Красиво, конечно, когда на сцене разлита вода и блики от слабо колеблющихся волн отражаются золотом. Когда есть деревянные мостки и не вполне достоверно изготовленные шесты, к которым венецианские гондольеры привязывают свои лодочки. В правом углу сцены мы замечаем нечто совершенно безобразное (сценограф - Андрей Шаров): то ли громадная баба-истукан, то ли скала цвета застывшей извести, то ли античная статуя (которыми независимая Венеция не славилась) без рук, ног и головы, но с мужским торсом и тремя пупами. Статуя ограждена строительными "лесами". Конструкция оказывается предельно факультативной - на "лесах" редко появляются актеры, которые используют их как простой гимнастический снаряд для пробежек.

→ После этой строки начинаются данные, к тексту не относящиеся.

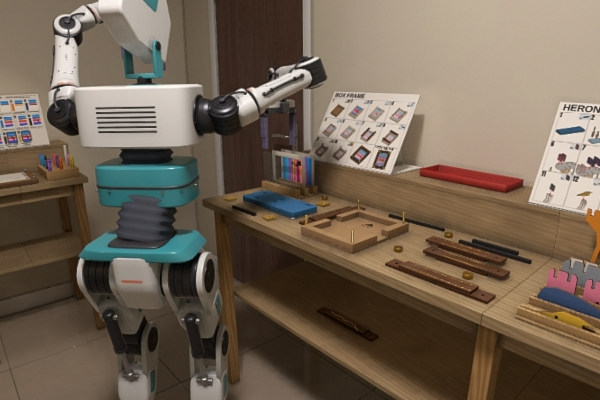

Режиссер спектакля Андрей Житинкин невиртуозно перенес действие пьесы в наше время. Подмены очевидны и неостроумны - если есть купцы, то в их руках пищат сотовые телефоны; если называется сумма в дукатах, то здесь же - ее эквивалент в долларах; если купцы "ловят машину", то мимо них с невенецианской скоростью будут носиться моторные лодки, хотя владельцам сотовых сподручнее иметь собственные гондолы. Сказочный мотив избрания жениха через выбор трех шкатулочек вызывает у создателей лишь самую банальную ассоциацию - броское телешоу, которое ведет суперзвезда-невеста Порция (Евгения Крюкова), а ее служанка Нерисса (Татьяна Родионова) расплачивается долларами с услужливыми телеоператорами и руководит машинерией. Когда на сцену на каталке вывозят одного из претендентов на руку и сердце - принца Арагонского, мы узнаем, что в Москве появился еще один режиссер, который ненавидит Сальвадора Дали, а также то, что Житинкин умудрился испортить талантливого актера Анатолия Адоскина. Тот играет глухого, глупого старика с обликом Дали лишь потому, видимо, что это первое, что при слове Арагон пришло режиссеру в голову.

За актеров будет стыдно и неловко еще в одном месте - Житинкин делает беспомощным даже Александра Ленькова (Гоббо), сцены издевательства над которым со стороны его сына - самое эстетически невыносимое место в спектакле. Чего стоит шутка, когда Гоббо гладит сына по члену, приговаривая: "Как ты вырос, сынок!"
Свое место будет уделено и эротике - на сцену вынесут огромную ванну с обнаженной Порцией. Она будет купаться, намыливать ножки и говорить своим надоедливым женишкам современное "fuck yourselves", а затем, когда вылезет, в ванну заберется ее преданная служанка. Демонстрация ее привлекательных форм не заставит нас преодолеть брезгливость - не каждый сможет влезть в грязную пенную воду из-под чужого тела.
Набор нелепостей спектакля пополнился еще невесть с какой целью взявшимися сталинско-грузинскими интонациями у Шейлока, а затем и у дожа Венеции (Борис Иванов), который отчего-то выглядит как понтифик Иоанн Павел II.
На сцене располагаются футбольные мячики различной формы, единственная функция которых - оказаться рано или поздно в воде. Таким спортивным манером Житинкин пытается не дать зрителю заскучать, не доверяя ни Шекспиру, ни себе, ни актерам. В этой ситуации жальче всего директора театра, вынужденного расплачиваться за ненужные и неоправданные предметы. Приметы современного мира лишь забавляют часть публики моментом узнавания. В зале были слышны звонки небутафорских мобильных - зрители, признав "своих" на сцене, решили на этот раз не отключать звука.